This week is set aside for the darker edge of life. Why not combine the two disciplines of art and writing to see what gets dug up!!!
What is horror for writers and artists? Darkness is in the air, it suspends one against its will, it hides in the shadows, but it doesn’t stay there. Darkness awakens the sleeper casting him into a delusional dream or awakens the dreamer into a place he tries to claw away from.
Why write it? why paint it? I ask this question often. There are too many answers and none the same (and some darker than others.)
Is horror just about Monsters?
― Clive Barker
“Tired. So tired… Confusion and disorientation numbed his mind like cotton wrapped hands. Thoughts felt like a jumble of dusty moths bumped plaintively against a dim light bulb. He couldn’t grasp where he was – what he was doing. His limbs felt stiff and unused.

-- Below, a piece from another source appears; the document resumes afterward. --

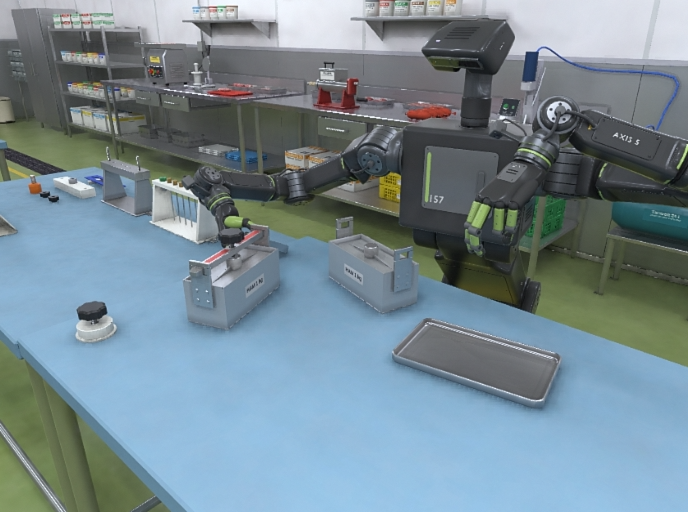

The stony grip of anxiety seized his mind and burned in his lungs. A deep breath was impossible. Thin air pulled slowly through his nose, bringing with it the smell of fresh clothing and an acrid smell that reminded him of a dissected frog. His anxiety doubled when he realized his mouth wouldn’t open. A hand finally responded to his slow mind. It moved sluggishly, fumbled around haphazardly until it found his lips. Glue. Somebody had glued his lips shut while he slept. Anger and the inability to get a full breath drove his fingers to tear at his lips with a horrible frenzy.”

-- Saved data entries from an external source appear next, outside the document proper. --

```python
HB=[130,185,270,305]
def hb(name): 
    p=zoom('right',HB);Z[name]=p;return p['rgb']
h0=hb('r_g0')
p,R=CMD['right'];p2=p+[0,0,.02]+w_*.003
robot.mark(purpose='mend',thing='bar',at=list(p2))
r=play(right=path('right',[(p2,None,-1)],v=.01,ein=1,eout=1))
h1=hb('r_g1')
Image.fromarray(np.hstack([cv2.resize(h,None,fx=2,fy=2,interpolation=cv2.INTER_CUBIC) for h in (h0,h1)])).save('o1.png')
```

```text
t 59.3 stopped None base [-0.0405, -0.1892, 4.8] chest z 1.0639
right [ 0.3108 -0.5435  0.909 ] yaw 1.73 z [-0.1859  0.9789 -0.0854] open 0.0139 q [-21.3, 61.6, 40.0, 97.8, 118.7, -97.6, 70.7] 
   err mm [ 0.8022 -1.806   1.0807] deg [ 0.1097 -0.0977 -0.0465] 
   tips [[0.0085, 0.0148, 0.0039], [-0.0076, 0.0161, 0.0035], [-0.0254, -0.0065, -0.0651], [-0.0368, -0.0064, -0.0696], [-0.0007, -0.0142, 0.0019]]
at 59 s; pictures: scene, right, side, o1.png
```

Zack Kullis is a published author and writes regularly for Pen of the Damned.
The excerpt above is from the short story “The Manipulator.” The story can be read here.
Blog: Official Site for Zack Kullis, author of Dark Fiction
Twitter: @ZKullis
Andrew Wyeth
” He did not leave, that night on New Year’s Eve, because there was nowhere else for him to go. There is nowhere else when he hears every ragged wheeze, wherever he is; the shuddering breaths of a world on the brink of expiration. As best he can remember he has always heard these sounds. He did not always know what they were, or what it meant to hear the death-rattle of the stones and the trees and the earth, but he felt them all the same, and stood slightly apart from everyone else because of this, while the others ran laughing after one another, or played hopscotch, or made daisy-chains in the grass, oblivious…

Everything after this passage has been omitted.